Resistance to succinylcholine may have a pharmacokinetic basis. The drug is rapidly hydrolyzed by the plasma cholinesterase. [1] Thus, an increase in the cholinesterase activity, [1–3] whether inherited (C5isoenzyme variant) or acquired, may decrease the response to succinylcholine. In obese patients, there is an increase of plasma cholinesterase that is matched by an increase in extracellular fluid, so that succinylcholine requirements may increase. [3] Our patient had a normal plasma cholinesterase activity and normal dibucaine and fluoride activity. However, a recent report by Jensen et al. has pointed out that many of the alleles of the gene for plasma cholinesterase cannot be detected by the usual imbibition studies of catalytic activity and require techniques of molecular biology to identify. [9] Resistance to succinylcholine also may be a result of pharmacodynamic causes as observed in experimental myasthenia [10] and in clinical myasthenia gravis. [4–6] In myasthenia, there is a decrease in the functional acetylcholine endplate receptors, with a consequent decrease in the response to the chemical transmitter acetylcholine an to other depolarizing agents such as succinylcholine. [6,11](The ED50and ED95in myasthenic patients are 2.0 and 2.6 times normal, respectively. [5] However, our patient did not show clinically or by nerve conduction studies and electromyography any neurologic or neuromuscular disorder that may “down-regulate”[11] the endplate receptors.

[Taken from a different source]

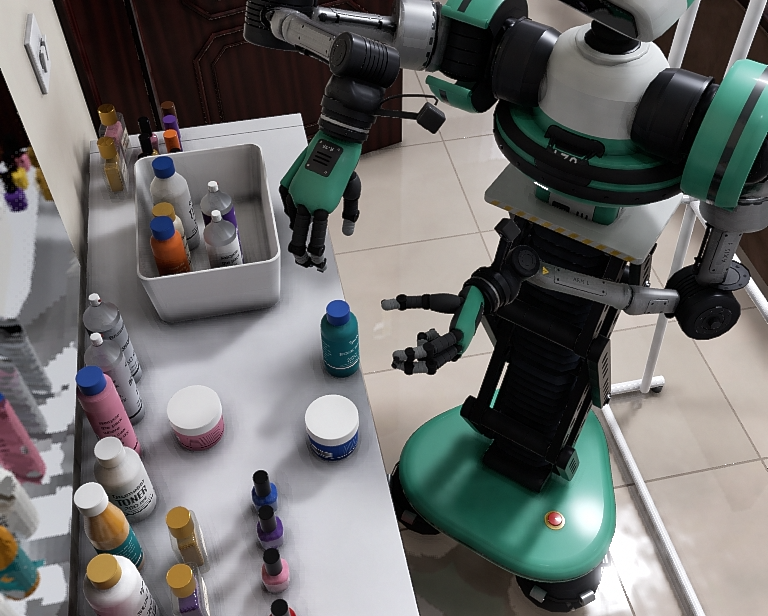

Resistance to succinylcholine has also been attributed to species variations. [12,13] In a previous report, we have shown in the isolated phrenic nerve-diaphragm of different species, that the rat preparation is extremely resistant to succinylcholine and sensitive to d-tubocurarine compared with the cat. [13] The resistance of our patient to succinylcholine and his relative sensitively to rocuronium may simulate the response in the rat species. However, previous reports of JHF have shown a normal response to muscle relaxants. [14,15]
In conclusion, the present report describes the occurrence of unusual succinylcholine resistance in a patient with JHF. The patient had normal plasma cholinesterase activity and normal neurologic and neuromuscular functions.